I am trying understand an algorithm used to determine orientations. Knowing a cross product of 2 vectors gives you a third vector which is orthogonal. What does the multiplication of a 3x1 and 1x3 matrix/vector represent? This should form a 3x3 matrix.
example equation 4.66 in the following context
(Vkb and Vki are vectors)
On
The matrix formed by the product $\mathbf v\mathbf w^T$ represents a linear transformation that maps the entire space onto the line containing the vector $\mathbf v$. If $\|\mathbf v\|=1$, then $\mathbf v\mathbf v^T$ represents orthogonal projection onto $\mathbf v$ (if $\|\mathbf v\|\ne1$, you can of course get orthogonal projection by dividing by $\|\mathbf v\|^2$).
Yes, you're right with that. Note that for matrix multiplication you always have
$\underbrace{A}_{\in\mathbb{K}^{m\times n}} \cdot \underbrace{B}_{\in\mathbb{K}^{n\times k}} = C\in\mathbb{K}^{m\times k}$.
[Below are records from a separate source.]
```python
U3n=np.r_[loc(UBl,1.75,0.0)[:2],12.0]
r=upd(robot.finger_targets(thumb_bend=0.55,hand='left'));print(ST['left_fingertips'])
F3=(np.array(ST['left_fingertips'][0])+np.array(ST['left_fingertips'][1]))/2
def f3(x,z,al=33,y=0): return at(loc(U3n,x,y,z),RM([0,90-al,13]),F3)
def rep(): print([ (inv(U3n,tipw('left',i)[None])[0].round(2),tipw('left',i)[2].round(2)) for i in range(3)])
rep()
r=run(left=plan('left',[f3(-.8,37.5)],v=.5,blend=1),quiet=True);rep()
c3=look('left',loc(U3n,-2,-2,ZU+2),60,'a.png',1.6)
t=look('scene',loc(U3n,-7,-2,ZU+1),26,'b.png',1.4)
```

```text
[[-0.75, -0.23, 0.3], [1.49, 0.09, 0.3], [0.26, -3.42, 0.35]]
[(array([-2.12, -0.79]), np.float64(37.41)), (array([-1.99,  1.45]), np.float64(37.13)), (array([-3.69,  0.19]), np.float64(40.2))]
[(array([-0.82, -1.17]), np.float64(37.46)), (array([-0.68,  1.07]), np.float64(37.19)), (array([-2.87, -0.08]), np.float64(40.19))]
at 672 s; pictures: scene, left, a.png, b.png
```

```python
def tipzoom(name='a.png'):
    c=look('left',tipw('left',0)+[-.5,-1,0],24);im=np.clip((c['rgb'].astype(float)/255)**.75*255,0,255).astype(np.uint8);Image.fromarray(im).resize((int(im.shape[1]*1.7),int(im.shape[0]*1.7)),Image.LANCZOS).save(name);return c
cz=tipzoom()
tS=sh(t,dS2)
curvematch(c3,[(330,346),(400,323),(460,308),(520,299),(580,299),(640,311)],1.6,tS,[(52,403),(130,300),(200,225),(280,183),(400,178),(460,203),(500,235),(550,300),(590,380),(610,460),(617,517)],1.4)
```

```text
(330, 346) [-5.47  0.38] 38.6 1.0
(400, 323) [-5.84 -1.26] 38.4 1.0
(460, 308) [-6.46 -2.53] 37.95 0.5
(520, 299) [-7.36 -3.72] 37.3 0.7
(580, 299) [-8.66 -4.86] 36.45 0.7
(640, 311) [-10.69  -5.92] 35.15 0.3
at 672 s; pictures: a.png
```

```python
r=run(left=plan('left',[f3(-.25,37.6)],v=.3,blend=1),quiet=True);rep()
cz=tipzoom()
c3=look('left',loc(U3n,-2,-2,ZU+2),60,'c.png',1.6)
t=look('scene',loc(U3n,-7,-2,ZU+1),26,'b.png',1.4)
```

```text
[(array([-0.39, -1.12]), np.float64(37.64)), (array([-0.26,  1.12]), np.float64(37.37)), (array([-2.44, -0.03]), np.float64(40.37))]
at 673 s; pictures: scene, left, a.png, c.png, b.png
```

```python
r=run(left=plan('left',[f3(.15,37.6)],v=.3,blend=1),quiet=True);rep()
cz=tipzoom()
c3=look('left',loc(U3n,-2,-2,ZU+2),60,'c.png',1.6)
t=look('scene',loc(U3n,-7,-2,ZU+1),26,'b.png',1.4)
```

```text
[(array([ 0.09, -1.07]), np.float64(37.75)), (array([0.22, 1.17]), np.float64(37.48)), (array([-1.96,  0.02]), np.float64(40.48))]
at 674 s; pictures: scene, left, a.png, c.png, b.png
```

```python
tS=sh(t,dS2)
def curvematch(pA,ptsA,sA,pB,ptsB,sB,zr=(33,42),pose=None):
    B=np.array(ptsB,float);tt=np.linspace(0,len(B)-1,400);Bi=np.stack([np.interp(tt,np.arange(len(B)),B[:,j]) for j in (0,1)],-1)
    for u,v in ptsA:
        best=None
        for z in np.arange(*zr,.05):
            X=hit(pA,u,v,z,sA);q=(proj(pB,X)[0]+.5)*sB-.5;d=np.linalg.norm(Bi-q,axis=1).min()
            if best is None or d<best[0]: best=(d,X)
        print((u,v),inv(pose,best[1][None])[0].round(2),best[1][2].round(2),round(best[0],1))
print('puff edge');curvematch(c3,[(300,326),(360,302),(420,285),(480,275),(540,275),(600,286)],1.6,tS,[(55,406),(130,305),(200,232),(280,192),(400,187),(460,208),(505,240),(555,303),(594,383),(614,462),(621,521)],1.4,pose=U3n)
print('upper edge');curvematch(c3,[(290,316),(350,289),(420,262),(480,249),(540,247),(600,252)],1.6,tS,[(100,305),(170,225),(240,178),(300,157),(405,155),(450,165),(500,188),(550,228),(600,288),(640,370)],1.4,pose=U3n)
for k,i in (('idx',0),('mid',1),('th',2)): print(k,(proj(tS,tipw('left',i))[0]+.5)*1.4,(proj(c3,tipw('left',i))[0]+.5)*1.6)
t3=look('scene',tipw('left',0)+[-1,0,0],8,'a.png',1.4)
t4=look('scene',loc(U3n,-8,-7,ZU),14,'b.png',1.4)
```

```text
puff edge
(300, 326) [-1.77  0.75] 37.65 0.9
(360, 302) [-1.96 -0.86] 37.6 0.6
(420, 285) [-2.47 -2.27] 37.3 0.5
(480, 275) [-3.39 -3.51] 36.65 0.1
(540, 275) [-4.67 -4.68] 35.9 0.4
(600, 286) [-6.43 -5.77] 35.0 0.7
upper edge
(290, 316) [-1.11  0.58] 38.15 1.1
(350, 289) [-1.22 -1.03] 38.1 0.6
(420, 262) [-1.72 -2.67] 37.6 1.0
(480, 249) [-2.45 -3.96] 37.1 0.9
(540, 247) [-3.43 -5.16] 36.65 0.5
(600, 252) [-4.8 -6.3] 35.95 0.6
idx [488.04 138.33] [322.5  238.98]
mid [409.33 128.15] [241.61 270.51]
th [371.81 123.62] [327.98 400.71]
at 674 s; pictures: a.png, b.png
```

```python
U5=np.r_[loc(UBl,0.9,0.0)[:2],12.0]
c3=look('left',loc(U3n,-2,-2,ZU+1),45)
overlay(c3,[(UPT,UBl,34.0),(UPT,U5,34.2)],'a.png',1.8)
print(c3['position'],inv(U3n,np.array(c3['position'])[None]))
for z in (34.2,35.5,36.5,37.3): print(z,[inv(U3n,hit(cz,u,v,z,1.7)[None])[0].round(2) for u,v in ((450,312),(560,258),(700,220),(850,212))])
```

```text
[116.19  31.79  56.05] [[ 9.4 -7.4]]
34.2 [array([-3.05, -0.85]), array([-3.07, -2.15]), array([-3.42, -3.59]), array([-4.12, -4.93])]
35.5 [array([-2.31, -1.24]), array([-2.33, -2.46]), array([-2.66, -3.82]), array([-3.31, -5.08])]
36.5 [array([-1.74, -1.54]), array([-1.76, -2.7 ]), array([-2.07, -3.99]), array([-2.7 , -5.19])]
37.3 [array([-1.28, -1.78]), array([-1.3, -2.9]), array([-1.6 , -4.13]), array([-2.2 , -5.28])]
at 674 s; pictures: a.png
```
Your vector-vector multiplication (the vector is in $\mathbb{K}^{3\times 1}$) in the form $vv^T$ where $v=\begin{bmatrix}v_1\\v_2\\v_3\end{bmatrix}$ gives you indeed a matrix:
$\begin{bmatrix}v_1\\v_2\\v_3\end{bmatrix}\cdot\begin{bmatrix}v_1&v_2&v_3\end{bmatrix} = \begin{bmatrix}v_1v_1&v_1v_2&v_1v_3\\v_2v_1&v_2v_2&v_2v_3\\v_3v_1&v_3v_1&v_3v_3\end{bmatrix}$
EDIT: You were asking for a meaning of this, but I've never heard that this construction has a special meaning.